転写抑制性に作用するエンハンサ-結合因子PEBP4のcDNAクロ-ニングー癌抑制への関与を探る

PEBP4（一种作用于转录抑制的增强子结合因子）的 cDNA 克隆 ​​- 探索其在癌症抑制中的作用

• 批准号: 02152050
• 负责人: 佐竹 正延
• 金额: $ 2.56万
• 依托单位: Kyoto University
• 依托单位国家: 日本
• 项目类别: Grant-in-Aid for Cancer Research
• 财政年份: 1990
• 资助国家: 日本
• 起止时间: 1990 至 无数据
• 项目状态: 已结题
• 来源: https://kaken.nii.ac.jp/grant/KAKENHI-PROJECT-02152050/
• 关键词: F9細胞; エンハンサ-; サイレンサ-; 転写制御因子; 遺伝子発現; 細胞分化

PEBP4は、未分化F9細胞で転写抑制性に作用する、シスエレメントに結合する因子として同定された。本因子はF9細胞のみならず、種々の分化した細胞にても発現している。本因子による転写抑制作用の機構、及び細胞分化・癌化における意義を解明する目的で本研究が行なわれた。(1)PEBP4の分子的性状。ラット肝の核抽出液を出発材料として用い、通常の生化学的分離法・塩基配列特異的DNAアフィニティクロマトグラフィ-により、PEBP4を精製した。精製標品のSDSーPAGEにより、分子量60kD・65kDの2つのポリペプチドが、各々等モル比で主要バンドとして観察された。一方ゲル3過においてPEBP4活性は、分子量130kDの位置に溶出された。またホルムアルデヒド処理により、PEBP4をDNAに架橋すると、SDSーPAGE上やはり分子量130kDの位置にバンドが検出された。以上からPEBP4は、60・65kDの2つのポリペプチドのダイマ-であると考えられる。(2)PEB14のDNA塩基配列の認識モ-ドについて。種々の変異を導入したDNAをプロ-ブとして、PEBP4の結合を検討した結果、PEBP4の認識配列はC/TCAG(N)_6C/TCAGであると判明した。C/TCAGのモチ-フは2回くり返す必要があり、一方のモチ-フのみに変異を導入すると、PEBP4は結合できない。また介在配列はどの塩基でもよいが、Nの個数は正確に6でなければならない。従って(1)で述べたダイマ-の各々の成分が、1つのモチ-フを認識していると考えられる。現在PEBP4をコ-ドする遺伝子のcDNAクロ-ニングに向けて、引き続き努力しているが、(1)(2)で述べた分子的性状・塩基配列認識モ-ドの点が、PEBP4はステロイドホルモン・レセプタ-と類似した性質を有することが示唆され、その生物学的意義は少さくないと予想される。

PEBP4 plays an inhibitory role in undifferentiated F9 cells, and its binding factors are also determined. This factor is responsible for the development of F9 cells and their differentiation.

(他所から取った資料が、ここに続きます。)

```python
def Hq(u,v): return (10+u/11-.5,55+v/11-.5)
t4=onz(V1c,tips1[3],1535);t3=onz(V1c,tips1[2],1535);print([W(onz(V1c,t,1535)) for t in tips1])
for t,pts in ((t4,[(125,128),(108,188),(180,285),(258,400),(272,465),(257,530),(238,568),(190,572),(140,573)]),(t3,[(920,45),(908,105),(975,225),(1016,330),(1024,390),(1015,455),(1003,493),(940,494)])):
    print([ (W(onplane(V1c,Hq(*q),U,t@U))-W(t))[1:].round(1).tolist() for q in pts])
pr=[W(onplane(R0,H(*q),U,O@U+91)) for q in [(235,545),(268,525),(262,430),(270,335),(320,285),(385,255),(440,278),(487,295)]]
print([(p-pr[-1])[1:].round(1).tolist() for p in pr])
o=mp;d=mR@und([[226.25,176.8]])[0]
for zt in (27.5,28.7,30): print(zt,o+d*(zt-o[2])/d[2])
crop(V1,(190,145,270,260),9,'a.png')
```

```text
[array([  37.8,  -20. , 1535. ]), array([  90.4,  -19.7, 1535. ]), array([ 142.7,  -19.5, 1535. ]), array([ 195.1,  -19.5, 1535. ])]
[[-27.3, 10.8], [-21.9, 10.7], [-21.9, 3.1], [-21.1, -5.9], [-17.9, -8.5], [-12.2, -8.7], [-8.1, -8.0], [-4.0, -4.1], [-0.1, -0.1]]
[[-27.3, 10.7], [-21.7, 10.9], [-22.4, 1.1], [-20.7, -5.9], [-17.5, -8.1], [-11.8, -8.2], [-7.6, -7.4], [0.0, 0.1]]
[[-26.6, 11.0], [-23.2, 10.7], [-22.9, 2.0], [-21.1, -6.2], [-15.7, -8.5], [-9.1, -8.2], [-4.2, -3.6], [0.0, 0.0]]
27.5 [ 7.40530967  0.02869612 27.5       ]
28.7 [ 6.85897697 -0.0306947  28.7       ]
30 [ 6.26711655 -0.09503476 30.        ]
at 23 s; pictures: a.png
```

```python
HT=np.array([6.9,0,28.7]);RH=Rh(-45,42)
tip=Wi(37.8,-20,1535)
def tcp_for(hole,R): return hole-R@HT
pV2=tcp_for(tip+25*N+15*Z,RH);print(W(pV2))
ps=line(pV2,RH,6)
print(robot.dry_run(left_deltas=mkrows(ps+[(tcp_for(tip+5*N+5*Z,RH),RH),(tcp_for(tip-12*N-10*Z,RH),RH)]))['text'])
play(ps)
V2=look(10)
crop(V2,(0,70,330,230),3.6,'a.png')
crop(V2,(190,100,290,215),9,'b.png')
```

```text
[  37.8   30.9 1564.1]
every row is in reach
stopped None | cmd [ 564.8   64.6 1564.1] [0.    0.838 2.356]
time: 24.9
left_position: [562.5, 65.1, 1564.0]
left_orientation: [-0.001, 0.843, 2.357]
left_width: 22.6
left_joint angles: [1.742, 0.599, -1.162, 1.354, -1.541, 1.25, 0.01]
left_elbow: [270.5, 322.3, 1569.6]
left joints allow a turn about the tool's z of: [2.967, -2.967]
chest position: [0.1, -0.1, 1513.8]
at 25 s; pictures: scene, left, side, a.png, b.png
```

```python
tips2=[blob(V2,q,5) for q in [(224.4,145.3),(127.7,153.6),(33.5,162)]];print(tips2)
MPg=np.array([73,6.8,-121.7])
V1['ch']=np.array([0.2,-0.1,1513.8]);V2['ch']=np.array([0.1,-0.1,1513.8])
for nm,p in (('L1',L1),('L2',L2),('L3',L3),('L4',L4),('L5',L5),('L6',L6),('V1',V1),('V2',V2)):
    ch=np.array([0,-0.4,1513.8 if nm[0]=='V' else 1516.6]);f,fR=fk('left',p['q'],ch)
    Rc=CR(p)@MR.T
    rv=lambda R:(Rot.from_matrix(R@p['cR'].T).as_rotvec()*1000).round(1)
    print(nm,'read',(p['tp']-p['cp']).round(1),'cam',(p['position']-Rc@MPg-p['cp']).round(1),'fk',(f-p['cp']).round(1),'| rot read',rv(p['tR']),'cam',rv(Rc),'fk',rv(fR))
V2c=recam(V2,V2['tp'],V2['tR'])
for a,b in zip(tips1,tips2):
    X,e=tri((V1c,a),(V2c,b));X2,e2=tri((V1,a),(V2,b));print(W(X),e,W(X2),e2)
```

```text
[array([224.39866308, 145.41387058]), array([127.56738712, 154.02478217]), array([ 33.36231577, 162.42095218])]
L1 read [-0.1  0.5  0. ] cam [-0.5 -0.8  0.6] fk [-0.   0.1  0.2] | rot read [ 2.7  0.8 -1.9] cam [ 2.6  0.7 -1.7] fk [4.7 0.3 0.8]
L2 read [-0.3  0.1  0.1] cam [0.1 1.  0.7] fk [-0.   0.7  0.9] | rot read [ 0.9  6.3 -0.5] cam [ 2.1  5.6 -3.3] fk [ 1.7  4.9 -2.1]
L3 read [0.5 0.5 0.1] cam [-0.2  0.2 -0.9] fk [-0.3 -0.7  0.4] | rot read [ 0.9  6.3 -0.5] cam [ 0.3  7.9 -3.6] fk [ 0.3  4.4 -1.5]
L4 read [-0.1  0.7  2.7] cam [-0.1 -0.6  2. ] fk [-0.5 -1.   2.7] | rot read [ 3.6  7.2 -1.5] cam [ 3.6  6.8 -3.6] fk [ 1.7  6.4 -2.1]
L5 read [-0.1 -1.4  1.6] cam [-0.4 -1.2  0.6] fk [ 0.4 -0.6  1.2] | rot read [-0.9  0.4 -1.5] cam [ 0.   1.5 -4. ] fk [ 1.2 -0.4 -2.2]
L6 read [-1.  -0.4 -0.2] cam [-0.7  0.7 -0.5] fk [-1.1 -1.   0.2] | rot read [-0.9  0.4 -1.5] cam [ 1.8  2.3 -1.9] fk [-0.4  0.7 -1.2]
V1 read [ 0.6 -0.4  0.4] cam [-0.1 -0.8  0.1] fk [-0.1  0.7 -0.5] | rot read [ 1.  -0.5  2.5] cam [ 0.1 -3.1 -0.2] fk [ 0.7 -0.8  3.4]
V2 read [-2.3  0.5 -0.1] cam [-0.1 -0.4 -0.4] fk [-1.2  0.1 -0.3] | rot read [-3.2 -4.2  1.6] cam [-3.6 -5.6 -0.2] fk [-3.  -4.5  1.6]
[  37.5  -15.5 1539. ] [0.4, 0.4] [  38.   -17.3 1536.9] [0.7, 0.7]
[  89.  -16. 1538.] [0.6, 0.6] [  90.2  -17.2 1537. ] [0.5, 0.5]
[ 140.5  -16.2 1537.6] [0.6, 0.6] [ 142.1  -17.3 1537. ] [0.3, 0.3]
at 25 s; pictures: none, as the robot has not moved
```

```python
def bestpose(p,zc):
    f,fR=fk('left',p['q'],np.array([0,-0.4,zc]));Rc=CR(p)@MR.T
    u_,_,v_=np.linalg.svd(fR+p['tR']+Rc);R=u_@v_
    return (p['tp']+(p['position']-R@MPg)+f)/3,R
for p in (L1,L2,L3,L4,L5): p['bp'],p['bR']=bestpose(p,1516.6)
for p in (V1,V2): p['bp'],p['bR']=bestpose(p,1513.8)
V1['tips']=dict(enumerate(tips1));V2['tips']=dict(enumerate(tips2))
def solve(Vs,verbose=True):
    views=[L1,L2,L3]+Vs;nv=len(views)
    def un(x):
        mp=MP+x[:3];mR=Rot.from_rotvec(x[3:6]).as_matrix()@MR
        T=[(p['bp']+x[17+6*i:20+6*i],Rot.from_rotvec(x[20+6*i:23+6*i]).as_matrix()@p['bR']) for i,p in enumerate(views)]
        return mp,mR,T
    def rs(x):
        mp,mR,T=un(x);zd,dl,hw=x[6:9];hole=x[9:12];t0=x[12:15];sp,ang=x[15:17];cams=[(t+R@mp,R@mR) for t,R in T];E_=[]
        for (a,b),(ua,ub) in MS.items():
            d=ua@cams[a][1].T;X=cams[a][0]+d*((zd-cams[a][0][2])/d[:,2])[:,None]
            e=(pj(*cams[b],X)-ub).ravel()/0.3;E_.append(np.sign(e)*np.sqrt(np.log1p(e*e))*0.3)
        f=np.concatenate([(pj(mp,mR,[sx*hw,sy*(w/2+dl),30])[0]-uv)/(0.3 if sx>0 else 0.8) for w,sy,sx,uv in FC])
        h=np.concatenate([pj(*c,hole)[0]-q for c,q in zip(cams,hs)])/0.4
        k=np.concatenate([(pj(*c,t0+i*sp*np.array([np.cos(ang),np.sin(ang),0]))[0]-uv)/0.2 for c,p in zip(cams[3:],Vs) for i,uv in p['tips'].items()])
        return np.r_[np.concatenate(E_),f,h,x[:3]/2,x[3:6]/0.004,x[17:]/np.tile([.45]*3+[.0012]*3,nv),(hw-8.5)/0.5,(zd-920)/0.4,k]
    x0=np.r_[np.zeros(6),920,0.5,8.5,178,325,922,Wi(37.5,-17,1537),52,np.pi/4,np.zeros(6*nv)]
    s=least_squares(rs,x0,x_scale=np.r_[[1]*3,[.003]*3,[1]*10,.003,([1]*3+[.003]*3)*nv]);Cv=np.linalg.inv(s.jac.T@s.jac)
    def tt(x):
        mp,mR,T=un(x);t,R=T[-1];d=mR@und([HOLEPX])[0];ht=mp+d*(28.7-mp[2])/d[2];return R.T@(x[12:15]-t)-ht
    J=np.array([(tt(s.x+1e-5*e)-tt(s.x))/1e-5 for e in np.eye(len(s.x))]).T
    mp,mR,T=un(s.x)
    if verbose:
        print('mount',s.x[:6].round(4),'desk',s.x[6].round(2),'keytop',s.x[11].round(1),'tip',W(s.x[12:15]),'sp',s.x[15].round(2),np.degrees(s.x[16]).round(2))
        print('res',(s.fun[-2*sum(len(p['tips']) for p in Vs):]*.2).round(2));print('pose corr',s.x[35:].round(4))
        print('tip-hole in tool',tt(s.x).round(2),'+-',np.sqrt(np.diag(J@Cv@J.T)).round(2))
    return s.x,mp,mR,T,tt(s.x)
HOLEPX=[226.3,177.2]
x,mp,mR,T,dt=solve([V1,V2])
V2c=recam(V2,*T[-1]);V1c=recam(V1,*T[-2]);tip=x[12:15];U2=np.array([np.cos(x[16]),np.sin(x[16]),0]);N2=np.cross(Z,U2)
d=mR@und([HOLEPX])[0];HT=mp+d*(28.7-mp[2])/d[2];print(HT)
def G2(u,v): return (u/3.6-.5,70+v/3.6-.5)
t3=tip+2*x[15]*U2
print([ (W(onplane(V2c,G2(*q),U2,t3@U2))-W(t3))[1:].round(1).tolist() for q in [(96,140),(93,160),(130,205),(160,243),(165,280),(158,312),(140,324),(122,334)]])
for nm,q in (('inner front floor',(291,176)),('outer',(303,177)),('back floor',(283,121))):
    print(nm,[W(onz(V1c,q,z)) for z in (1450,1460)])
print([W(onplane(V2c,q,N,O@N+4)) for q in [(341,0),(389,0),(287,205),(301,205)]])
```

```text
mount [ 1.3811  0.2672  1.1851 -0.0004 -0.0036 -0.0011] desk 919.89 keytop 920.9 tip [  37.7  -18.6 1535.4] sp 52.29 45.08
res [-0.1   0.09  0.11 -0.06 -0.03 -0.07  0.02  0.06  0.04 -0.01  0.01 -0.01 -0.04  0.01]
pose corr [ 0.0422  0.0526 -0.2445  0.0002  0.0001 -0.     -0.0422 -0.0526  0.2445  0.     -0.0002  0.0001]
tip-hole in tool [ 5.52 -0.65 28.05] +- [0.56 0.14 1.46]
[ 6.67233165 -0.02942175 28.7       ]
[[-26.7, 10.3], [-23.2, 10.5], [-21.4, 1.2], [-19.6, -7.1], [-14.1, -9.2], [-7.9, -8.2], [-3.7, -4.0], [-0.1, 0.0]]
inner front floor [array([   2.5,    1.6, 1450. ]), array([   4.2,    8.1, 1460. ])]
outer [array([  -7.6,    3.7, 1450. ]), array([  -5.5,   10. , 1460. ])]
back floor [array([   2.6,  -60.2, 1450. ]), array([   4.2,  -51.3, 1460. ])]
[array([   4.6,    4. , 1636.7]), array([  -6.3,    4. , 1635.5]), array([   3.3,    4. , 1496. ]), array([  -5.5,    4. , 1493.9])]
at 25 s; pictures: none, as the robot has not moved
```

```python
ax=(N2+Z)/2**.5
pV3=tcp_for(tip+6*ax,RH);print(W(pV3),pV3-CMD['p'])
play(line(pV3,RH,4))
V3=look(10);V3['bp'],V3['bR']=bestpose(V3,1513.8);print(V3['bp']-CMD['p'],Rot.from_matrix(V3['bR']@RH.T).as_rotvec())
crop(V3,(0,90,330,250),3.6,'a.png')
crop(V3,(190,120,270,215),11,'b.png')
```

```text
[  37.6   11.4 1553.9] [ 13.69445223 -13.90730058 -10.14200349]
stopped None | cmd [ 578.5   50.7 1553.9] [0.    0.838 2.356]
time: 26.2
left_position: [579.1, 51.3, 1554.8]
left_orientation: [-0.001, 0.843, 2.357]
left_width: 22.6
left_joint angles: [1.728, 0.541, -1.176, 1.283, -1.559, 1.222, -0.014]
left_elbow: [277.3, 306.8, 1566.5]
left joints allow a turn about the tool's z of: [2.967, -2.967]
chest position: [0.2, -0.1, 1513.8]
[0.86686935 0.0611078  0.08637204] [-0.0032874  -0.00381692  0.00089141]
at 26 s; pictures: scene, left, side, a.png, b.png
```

The purpose of this study is to clarify the mechanism of this factor's inhibitory effect and its significance in cell differentiation and carcinogenesis (1) Molecular characterization of PEBP4. The extraction of nuclear extract from liver was carried out by the usual biochemical separation method, and the specific DNA was purified by PEBP4. SDS PAGE of refined standard, molecular weight 60kD·65kD, 2-fold separation, each equal to the main separation ratio The activity of PEBP4 was determined by the dissolution of PEBP4 at the position of molecular weight 130kD. In addition, PEBP4 was found bridging DNA during laboratory processing and at positions with a molecular weight of 130kD on SDS-PAGE. The above PEBP4 is 60·65kD and 2 times higher. (2) The understanding of DNA base alignment of PEB14. The results of the study on the binding of PEBP4 and the recognition of PEBP4 in C/TCAG (N)_6C/TCAG showed that the binding of PEBP4 in C/TCAG(N)_6C/TCAG was significantly different from that in C/TCAG(N)_6C/TCAG. C/TCAG-2 is necessary, one is necessary, PEBP4 is necessary. The number of N's in the column is correct. (1) The composition of each component is described in the following paragraphs. Currently, there are many efforts being made to convert the cDNA of PEBP4 into a cDNA gene. The understanding of the properties and nucleotide arrangements of the molecule described in (1) and (2) shows that PEBP4 has similar properties to a standard protein, and its biological significance is unknown.

项目成果

YamaguchiーIwai,Y.: "Differentiation of F9 embryonal carcinoma cells induced by the cーjun and activated cーHaーras oncogenes." Proc.Natl.Acad.Sci.U.S.A.87. 8670-8674 (1990)

Yamaguchi-Iwai, Y.：“c-jun 和激活的 c-Haras 癌基因诱导的 F9 胚胎癌细胞的分化。”Proc.Natl.Acad.Sci.U.S.A.87 (1990)。